Euen then to them the Spirit of Lyes suggests

That they were blind, because they saw not ill;
And breathes into their incorrupted brests

A curious wish, which did corrupt their will.

Your Rhetorician-poet would have expatiated on his 'Eagle' through a hundred lines. Your mere Metaphysician would have entangled himself with distinctions between 'wish' and 'will' endlessly. Similarly how succinctly memorable is this of man's un-willinghood to know himself—every stanza a perfect circle but all the circles interlinked :

We study Speech but others we perswade;

We leech-craft learne, but others cure with it;
We interpret lawes, which other men haue made,
But reade not those which in our hearts are writ.

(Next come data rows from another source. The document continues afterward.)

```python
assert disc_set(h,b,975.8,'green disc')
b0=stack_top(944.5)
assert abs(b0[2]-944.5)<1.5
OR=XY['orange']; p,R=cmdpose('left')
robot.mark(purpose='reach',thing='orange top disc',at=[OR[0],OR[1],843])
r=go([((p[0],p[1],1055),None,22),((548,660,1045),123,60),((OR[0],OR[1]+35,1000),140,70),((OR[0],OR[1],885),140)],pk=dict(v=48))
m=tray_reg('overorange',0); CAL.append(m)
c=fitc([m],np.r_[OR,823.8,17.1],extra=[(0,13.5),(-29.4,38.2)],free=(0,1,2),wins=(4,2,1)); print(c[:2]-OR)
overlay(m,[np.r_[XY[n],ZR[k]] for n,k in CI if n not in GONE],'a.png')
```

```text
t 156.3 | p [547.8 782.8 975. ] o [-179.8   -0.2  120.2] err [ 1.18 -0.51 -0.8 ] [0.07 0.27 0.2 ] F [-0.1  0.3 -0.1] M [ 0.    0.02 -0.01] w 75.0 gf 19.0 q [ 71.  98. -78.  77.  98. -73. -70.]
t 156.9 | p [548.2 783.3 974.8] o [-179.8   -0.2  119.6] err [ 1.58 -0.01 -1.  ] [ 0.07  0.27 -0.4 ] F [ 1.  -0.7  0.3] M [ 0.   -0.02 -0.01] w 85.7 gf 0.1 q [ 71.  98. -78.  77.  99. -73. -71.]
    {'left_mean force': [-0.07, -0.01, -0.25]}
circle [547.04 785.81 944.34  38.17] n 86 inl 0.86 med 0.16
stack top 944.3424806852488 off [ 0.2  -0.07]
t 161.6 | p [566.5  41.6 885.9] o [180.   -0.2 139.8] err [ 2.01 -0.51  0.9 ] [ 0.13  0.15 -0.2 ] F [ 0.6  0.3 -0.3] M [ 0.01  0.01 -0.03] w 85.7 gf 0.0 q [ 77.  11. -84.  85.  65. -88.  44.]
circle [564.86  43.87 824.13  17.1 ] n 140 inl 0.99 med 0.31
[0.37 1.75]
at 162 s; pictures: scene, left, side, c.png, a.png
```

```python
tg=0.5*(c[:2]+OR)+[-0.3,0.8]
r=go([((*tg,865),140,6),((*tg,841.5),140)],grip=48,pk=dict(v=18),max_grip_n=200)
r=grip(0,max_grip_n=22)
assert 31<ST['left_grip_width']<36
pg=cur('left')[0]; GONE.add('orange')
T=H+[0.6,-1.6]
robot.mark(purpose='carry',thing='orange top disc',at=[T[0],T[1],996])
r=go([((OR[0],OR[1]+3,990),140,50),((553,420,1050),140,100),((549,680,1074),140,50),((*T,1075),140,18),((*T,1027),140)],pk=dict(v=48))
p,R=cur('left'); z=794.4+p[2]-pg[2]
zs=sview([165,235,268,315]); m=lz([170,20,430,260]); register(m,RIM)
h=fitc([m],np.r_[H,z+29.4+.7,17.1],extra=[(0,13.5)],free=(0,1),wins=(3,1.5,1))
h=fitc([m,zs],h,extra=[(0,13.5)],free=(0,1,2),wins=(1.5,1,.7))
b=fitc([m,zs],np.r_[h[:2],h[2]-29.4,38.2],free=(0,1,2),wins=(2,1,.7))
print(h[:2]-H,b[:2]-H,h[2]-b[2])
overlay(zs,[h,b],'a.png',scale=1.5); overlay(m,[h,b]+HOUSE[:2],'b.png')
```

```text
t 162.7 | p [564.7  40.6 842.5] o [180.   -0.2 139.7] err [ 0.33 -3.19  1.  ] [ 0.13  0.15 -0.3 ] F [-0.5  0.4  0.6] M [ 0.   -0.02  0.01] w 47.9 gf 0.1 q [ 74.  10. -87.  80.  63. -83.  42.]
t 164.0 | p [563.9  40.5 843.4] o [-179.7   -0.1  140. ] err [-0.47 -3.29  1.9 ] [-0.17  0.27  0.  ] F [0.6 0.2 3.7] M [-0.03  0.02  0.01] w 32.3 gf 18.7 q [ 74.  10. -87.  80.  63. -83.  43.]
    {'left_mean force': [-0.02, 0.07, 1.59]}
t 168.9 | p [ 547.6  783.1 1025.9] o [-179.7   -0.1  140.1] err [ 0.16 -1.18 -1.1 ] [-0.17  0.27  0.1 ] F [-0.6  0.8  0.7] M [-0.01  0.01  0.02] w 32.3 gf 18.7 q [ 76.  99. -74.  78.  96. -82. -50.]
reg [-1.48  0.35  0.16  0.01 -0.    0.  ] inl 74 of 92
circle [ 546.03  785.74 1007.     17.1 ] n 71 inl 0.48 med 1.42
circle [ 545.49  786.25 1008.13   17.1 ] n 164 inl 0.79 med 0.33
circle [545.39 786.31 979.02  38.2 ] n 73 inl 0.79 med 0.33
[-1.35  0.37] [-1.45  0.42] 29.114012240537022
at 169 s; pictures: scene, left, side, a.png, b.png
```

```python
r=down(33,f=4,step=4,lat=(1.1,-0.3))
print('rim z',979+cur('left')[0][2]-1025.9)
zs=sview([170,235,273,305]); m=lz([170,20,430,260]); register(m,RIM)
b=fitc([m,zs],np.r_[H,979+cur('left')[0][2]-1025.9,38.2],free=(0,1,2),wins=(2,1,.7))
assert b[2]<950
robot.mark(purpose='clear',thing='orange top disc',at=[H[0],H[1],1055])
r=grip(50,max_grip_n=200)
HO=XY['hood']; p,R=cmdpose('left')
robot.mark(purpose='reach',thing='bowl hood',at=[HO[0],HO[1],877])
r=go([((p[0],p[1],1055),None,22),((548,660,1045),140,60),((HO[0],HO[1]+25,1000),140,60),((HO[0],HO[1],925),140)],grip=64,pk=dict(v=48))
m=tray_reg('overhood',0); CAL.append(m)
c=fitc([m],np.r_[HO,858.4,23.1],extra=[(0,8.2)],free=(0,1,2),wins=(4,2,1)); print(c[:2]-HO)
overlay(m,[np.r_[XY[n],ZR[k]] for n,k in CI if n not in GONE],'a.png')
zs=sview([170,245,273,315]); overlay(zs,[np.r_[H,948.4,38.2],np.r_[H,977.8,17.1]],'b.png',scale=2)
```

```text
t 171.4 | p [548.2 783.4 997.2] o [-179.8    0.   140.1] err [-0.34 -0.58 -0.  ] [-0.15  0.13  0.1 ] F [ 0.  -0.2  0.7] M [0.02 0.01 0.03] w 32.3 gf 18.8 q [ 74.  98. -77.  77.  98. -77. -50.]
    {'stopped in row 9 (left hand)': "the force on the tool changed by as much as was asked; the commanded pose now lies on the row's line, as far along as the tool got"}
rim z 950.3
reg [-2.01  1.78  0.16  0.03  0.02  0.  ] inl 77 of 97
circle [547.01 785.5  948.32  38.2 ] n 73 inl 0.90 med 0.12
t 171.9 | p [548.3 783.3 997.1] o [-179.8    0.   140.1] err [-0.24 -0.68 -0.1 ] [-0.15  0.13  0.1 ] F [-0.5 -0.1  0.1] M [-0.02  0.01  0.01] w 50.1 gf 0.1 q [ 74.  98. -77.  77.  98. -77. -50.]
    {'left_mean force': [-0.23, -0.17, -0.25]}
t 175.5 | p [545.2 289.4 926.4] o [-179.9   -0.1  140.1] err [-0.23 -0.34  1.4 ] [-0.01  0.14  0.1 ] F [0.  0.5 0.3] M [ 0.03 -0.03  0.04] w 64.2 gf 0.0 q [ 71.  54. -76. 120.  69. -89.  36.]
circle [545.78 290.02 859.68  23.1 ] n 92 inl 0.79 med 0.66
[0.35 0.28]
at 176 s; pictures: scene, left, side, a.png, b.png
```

Is it because the minde is like the eye,

Through which it gathers knowledge by degrees—
Whose rayes reflect not, but spread outwardly :
Not seeing it selfe when other things it sees?

No, doubtlesse; for the mind can backward cast
Vpon her selfe, her vnderstanding light;
But she is so corrupt, and so defac't,
As her owne image doth her selfe affright.

As in the fable of the Lady faire,

Which for her lust was turnd into a cow;
When thirstie to a streame she did repaire,

And saw her selfe transform'd she wist not how :

At first she startles, then she stands amaz'd,

At last with terror she from thence doth flye;
And loathes the watry glasse wherein she gaz'd,
And shunnes it still, though she for thirst doe die :

Euen so Man's Soule which did God's image beare,
And was at first faire, good, and spotlesse pure;
Since with her sinnes her beauties blotted were,
Doth of all sights her owne sight least endure :

For euen at first reflection she espies,

Such strange chimeraes, and such monsters there;
Such toyes, such antikes, and such vanities,
As she retires, and shrinkes for shame and feare.

And as the man loues least at home to bee,

That hath a sluttish house haunted with spirits ;
So she impatient her owne faults to see,

Turnes from her selfe and in strange things delites.

For this few know themselues: for merchants broke
View their estate with discontent and paine;
And seas are troubled, when they doe reuoke
Their flowing waues into themselues againe.